An appeals court has set the stage for a rarely seen proceeding in which jurors will be called to testify at a hearing about alleged racist remarks by two white jurors during the trial last summer of a black Baton Rouge man convicted of raping a teenager.

Those allegations were made by a black female juror in a notarized affidavit she sent to an attorney for Sedrick Hills several days after Hills was found guilty of forcible rape and another sexual assault-related charge by votes of 11-1 and 10-2, respectively.

In the affidavit, which Hills' attorney included in a motion for a new trial, Marion Lathan said she heard a white male juror say, "Let's convict this n***** already, I am ready to go play golf." She claims another white male juror replied, "The n***** should have just taken a plea deal anyway."

State District Judge Trudy White cited the alleged racial comments in a Feb. 1 ruling that ordered a new trial for the 44-year-old Hills. The judge said she found Lathan to be credible.
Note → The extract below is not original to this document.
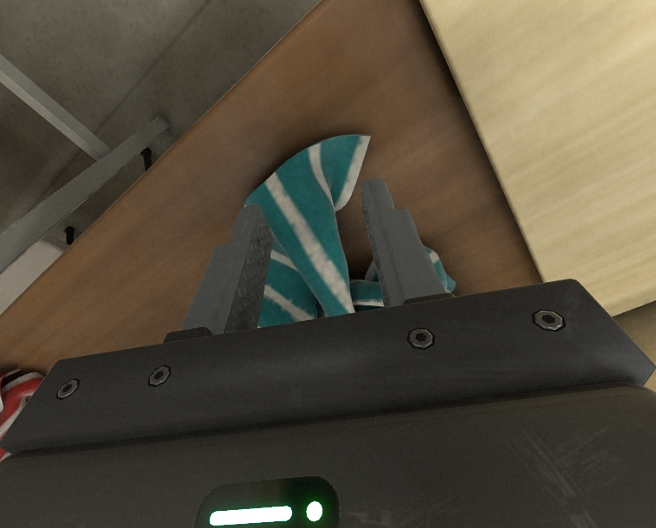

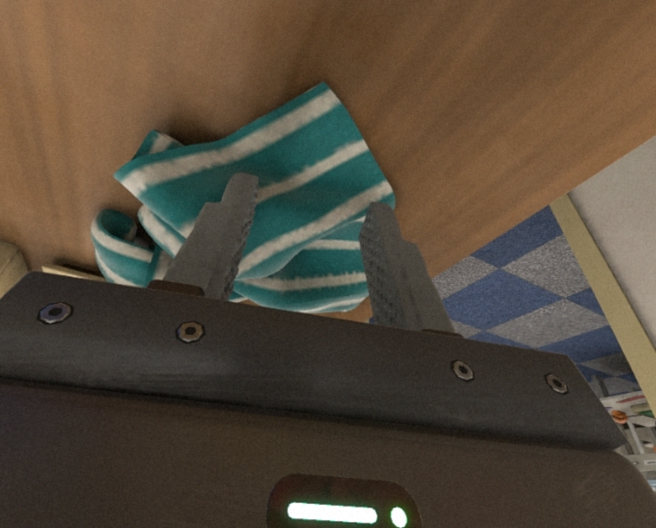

The East Baton Rouge Parish District Attorney's Office appealed the judge's decision.

Earlier this month, a three-judge panel of the state 1st Circuit Court of Appeal in Baton Rouge threw out White's granting of a new trial.

The panel said the judge correctly concluded that the statements contained in Lathan's affidavit were "sufficient to … allow further judicial inquiry," but she abused her discretion "in relying solely on the statements of the complaining juror to conclude there was racial bias."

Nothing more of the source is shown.